The mercurial owner of the service followed up with a poll among his followers as to when he should remove the suspensions. The vote concluded he should remove the bans, and he issued a new poll with fewer options where voting again leans toward lifting the restrictions. The standard ban period for disclosing personal location information — also known as doxxing — on the service is seven days, he said.

“You doxx, you get suspended, end of story, that’s it,” Musk said in a journalist-hosted Twitter Spaces session shortly after his first poll. Participants in the Spaces audio session included the Washington Post’s Drew Harwell, who, alongside other banned reporters, was still able to participate in the network’s live audio service.

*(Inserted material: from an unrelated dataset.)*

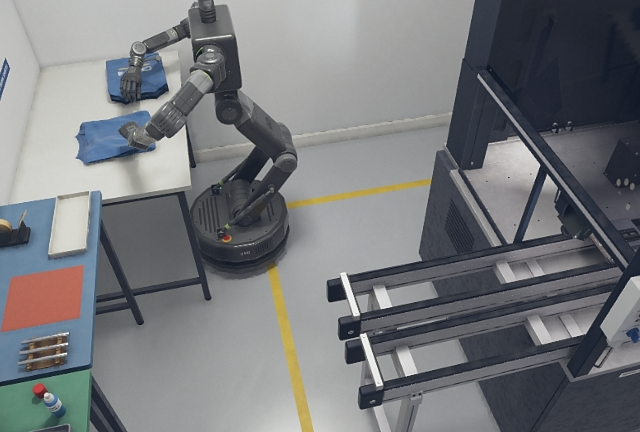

Twitter earlier cut off the feed of competing social network Mastodon, which had posted a link on its Twitter page to an account on its own service that uses publicly available flight data to track Musk’s private jet. Musk argued that pointing or linking to any source that might reveal his jet’s whereabouts was tantamount to posting his real-time location. On Wednesday, Twitter had suspended multiple profiles that tracked private jet locations, including his.

Twitter’s owner, who took the reins under the banner of free-speech absolutism and eliminating censorship, tweeted that “doxxing rules apply to ‘journalists’ as to everyone else.” He pinned a tweet to his profile explaining his reasoning and that he believed the offending Twitter profiles had threatened his family.

“This is management as dark performance art,” said Paul Barrett, deputy director of the NYU Stern Center for Business and Human Rights, in an email. “The one thing for which we can all thank Musk is that he’s demonstrating, day by day, how dangerous (and self-destructive) it is for so much corporate power to be concentrated in the hands of a few Silicon Valley moguls.”

CNN, whose reporter was swept up in the rash of suspensions, responded by saying “the impulsive and unjustified suspension of a number of reporters, including CNN’s Donie O’Sullivan, is concerning but not surprising. Twitter’s increasing instability and volatility should be of incredible concern for everyone who uses the platform. We have asked Twitter for an explanation, and we will reevaluate our relationship based on that response.”

An email to Twitter seeking comment on the journalists’ suspensions wasn’t immediately returned.

(Updates with quote from Musk)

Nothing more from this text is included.